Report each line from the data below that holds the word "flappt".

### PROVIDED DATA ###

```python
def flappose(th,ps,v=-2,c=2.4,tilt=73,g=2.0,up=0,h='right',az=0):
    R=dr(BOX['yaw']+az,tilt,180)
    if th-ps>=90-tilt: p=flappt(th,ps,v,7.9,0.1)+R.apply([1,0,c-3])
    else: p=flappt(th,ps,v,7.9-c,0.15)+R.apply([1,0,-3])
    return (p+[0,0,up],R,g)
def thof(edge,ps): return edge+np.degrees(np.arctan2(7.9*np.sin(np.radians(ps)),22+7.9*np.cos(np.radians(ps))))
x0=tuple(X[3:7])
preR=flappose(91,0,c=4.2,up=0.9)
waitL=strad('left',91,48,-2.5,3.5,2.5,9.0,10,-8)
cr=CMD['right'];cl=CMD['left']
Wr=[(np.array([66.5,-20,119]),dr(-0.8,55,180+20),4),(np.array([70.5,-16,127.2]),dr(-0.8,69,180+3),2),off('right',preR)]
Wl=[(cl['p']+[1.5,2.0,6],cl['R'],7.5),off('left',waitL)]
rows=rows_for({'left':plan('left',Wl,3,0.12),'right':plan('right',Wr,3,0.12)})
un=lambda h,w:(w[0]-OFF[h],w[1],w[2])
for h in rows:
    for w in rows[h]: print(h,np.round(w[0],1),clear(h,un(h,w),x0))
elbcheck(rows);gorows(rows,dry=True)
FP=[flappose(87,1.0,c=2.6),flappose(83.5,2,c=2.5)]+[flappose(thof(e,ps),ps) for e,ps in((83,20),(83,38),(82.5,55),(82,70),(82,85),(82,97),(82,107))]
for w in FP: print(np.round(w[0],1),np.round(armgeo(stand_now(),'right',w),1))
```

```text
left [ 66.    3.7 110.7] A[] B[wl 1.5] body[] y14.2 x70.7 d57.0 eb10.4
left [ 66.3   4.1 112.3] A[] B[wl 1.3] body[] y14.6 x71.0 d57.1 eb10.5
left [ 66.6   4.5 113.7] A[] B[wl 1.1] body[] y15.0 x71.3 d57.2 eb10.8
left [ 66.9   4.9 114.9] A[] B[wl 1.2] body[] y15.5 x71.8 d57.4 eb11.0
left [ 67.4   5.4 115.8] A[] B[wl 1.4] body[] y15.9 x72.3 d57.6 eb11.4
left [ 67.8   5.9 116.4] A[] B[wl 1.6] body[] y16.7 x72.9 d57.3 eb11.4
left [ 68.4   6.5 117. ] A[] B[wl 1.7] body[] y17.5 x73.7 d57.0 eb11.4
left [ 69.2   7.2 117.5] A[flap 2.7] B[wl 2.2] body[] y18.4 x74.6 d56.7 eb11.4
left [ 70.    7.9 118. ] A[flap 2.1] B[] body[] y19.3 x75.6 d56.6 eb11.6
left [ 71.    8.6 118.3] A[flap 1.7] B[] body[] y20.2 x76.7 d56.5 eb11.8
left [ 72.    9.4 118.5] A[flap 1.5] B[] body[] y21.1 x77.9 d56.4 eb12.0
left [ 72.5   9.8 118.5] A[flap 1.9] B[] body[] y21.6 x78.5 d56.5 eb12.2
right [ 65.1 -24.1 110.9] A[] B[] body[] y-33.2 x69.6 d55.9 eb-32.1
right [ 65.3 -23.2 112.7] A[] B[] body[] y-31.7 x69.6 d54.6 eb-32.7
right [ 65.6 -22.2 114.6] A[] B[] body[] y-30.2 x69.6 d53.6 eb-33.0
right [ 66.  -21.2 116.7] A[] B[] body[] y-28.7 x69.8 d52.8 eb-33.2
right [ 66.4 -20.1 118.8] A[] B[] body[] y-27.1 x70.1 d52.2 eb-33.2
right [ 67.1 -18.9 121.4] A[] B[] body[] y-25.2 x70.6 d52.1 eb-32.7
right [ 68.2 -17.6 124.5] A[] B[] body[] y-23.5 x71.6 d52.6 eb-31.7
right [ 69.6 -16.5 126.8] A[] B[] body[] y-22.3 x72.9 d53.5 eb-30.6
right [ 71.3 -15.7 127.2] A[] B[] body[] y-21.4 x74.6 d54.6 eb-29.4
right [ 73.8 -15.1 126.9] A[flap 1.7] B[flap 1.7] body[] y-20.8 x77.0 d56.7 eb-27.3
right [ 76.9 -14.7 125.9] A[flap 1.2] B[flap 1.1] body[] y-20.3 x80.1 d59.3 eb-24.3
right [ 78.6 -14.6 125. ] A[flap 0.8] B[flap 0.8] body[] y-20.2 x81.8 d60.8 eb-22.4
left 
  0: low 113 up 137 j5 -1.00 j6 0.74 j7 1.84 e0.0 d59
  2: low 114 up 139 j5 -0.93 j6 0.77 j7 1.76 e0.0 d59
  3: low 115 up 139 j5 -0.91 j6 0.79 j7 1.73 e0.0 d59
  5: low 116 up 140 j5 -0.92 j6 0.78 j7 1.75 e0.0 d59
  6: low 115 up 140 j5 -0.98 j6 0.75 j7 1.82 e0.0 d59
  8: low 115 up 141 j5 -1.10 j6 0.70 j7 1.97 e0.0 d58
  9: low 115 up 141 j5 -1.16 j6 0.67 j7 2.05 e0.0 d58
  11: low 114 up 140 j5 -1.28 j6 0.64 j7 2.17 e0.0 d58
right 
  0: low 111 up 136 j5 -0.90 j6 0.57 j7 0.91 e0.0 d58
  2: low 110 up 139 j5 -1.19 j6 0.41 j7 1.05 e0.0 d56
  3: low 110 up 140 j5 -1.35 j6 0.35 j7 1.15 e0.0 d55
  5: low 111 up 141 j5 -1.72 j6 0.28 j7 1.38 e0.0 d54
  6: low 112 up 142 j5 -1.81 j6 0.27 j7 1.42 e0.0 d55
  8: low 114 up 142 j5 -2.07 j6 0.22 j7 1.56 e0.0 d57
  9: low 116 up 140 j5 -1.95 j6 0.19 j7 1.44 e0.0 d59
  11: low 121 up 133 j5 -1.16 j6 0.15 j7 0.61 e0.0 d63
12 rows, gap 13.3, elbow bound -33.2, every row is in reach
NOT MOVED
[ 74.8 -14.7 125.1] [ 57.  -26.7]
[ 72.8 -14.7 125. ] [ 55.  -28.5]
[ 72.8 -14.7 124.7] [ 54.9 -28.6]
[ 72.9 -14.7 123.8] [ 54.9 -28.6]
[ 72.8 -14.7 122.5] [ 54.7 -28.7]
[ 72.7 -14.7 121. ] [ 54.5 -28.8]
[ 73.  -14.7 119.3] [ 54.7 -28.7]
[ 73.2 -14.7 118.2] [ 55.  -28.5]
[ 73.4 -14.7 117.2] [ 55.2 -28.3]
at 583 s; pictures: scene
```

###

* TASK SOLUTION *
    if th-ps>=90-tilt: p=flappt(th,ps,v,7.9,0.1)+R.apply([1,0,c-3])
    else: p=flappt(th,ps,v,7.9-c,0.15)+R.apply([1,0,-3])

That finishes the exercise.